All of these Indian groups were attracted to Islam and converted EXCEPT:
people who lived in the Indus and Ganges River plains.
low caste Hindus.
Brahmans, rulers, and soldiers.

Contacts between Hindus and Muslims led to
the seclusion of Hindu women.
constant warfare between the two groups.
the absorption by the Muslims of many Hindu social practices.
mass conversion of Hindus to Islam.
decreased trade opportunities.



Compare and contrast spread, conversion, and accommodation in any two of these religions: (1) Islam; (2) Christianity; (3) Buddhism; and (4) Hinduism.

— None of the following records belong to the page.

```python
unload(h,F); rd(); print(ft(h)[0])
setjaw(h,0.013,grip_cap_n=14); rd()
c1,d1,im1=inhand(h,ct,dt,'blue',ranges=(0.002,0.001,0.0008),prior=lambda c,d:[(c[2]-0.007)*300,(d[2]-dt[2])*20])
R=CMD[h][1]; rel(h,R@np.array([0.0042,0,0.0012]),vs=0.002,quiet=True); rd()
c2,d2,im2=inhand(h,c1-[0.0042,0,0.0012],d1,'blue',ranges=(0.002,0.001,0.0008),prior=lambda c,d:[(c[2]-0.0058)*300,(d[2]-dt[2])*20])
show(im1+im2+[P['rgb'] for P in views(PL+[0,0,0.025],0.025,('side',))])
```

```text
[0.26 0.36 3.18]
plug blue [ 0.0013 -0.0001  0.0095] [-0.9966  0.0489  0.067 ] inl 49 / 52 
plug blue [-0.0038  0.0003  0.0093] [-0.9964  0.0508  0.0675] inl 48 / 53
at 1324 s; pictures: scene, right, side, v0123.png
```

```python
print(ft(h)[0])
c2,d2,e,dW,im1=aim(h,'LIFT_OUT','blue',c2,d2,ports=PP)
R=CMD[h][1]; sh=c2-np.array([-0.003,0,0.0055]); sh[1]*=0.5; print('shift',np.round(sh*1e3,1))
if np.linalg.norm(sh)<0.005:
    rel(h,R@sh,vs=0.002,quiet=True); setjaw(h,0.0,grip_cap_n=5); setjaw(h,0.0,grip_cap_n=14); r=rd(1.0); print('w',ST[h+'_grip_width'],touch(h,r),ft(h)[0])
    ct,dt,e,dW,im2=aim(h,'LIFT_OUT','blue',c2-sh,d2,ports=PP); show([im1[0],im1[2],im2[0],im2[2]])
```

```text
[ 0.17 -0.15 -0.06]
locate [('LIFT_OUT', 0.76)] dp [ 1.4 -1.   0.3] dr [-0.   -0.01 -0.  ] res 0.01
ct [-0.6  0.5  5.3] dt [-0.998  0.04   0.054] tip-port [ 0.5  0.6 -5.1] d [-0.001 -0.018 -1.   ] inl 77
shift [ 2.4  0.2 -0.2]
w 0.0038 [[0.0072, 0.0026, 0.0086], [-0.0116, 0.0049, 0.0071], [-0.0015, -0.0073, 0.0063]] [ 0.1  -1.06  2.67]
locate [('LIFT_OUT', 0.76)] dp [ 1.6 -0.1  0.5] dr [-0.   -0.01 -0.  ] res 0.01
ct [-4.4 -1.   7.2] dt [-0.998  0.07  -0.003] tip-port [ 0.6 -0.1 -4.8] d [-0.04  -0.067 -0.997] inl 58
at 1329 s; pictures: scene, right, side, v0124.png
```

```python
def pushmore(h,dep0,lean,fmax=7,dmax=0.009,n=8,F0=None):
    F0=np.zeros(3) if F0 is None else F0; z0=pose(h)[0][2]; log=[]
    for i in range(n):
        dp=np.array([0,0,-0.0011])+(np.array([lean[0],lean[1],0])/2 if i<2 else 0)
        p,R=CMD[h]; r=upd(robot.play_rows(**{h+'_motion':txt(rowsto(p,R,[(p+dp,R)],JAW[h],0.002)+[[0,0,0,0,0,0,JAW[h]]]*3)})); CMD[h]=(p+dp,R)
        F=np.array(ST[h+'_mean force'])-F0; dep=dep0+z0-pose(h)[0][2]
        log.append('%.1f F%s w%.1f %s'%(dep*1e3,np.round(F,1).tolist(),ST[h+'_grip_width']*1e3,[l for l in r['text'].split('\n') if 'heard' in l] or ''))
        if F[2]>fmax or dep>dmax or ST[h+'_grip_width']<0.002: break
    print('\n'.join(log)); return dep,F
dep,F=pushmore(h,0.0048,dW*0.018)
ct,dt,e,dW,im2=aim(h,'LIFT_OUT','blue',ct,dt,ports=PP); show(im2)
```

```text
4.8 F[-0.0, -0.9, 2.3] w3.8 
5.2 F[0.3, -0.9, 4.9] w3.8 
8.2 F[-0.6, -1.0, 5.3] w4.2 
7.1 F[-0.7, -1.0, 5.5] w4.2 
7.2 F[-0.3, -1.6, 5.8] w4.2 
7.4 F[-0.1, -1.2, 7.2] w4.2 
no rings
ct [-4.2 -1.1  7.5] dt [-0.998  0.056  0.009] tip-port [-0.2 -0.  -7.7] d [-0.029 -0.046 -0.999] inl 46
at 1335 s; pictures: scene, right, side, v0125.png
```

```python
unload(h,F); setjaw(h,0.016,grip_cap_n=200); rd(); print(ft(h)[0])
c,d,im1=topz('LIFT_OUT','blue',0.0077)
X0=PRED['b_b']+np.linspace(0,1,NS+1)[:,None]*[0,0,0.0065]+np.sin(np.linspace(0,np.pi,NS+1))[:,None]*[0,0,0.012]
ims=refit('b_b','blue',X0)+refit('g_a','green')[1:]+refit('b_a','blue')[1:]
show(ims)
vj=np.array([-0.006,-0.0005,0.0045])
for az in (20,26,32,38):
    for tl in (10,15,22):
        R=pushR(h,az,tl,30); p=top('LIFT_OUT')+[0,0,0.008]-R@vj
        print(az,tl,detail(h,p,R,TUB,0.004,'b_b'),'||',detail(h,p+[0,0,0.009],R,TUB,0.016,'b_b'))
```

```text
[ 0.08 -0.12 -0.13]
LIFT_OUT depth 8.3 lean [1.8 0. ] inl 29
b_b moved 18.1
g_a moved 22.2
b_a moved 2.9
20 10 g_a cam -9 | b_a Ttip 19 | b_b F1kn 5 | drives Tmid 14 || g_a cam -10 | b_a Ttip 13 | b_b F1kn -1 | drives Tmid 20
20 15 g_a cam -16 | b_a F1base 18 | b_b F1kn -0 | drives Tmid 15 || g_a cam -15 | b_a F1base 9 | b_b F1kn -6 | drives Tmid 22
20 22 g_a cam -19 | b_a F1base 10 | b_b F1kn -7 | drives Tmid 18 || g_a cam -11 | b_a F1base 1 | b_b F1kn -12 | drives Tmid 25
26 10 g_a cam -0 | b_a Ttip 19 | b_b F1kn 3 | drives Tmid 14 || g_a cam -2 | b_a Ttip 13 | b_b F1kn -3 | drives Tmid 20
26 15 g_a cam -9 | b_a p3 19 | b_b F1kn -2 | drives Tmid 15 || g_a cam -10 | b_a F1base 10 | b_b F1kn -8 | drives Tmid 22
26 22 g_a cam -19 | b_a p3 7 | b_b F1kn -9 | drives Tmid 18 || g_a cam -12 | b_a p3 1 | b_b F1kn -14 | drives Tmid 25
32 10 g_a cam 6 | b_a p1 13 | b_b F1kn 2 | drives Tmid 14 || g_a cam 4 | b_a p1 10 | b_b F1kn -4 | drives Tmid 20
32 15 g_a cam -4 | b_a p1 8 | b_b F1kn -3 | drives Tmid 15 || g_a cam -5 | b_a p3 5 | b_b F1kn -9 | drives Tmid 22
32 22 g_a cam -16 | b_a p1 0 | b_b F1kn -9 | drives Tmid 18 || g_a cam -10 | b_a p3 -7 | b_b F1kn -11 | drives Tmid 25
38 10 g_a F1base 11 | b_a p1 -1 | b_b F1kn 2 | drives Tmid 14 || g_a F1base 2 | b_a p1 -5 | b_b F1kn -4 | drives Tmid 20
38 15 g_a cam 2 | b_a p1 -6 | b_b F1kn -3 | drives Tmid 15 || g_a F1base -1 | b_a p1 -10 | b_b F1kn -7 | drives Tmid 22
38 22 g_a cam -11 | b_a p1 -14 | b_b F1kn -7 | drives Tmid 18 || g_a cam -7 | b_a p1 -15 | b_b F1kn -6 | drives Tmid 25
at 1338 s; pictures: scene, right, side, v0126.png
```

How did the position of women in the Muslim world change from the time of Muhammad through the fall of the Abbasids? (Change over Time)

Compare and contrast the fall of the Abbasids with the fall of any one: (1) the Roman Empire; (2) Han China; or (3) Guptan Empire.

Compare and contrast Arabic intellectual achievements with the classic Greeks.

Compare and contrast the affect of pastoral nomads on Arabic (Islamic) civilization and its relationship with any one other sedentary civilization.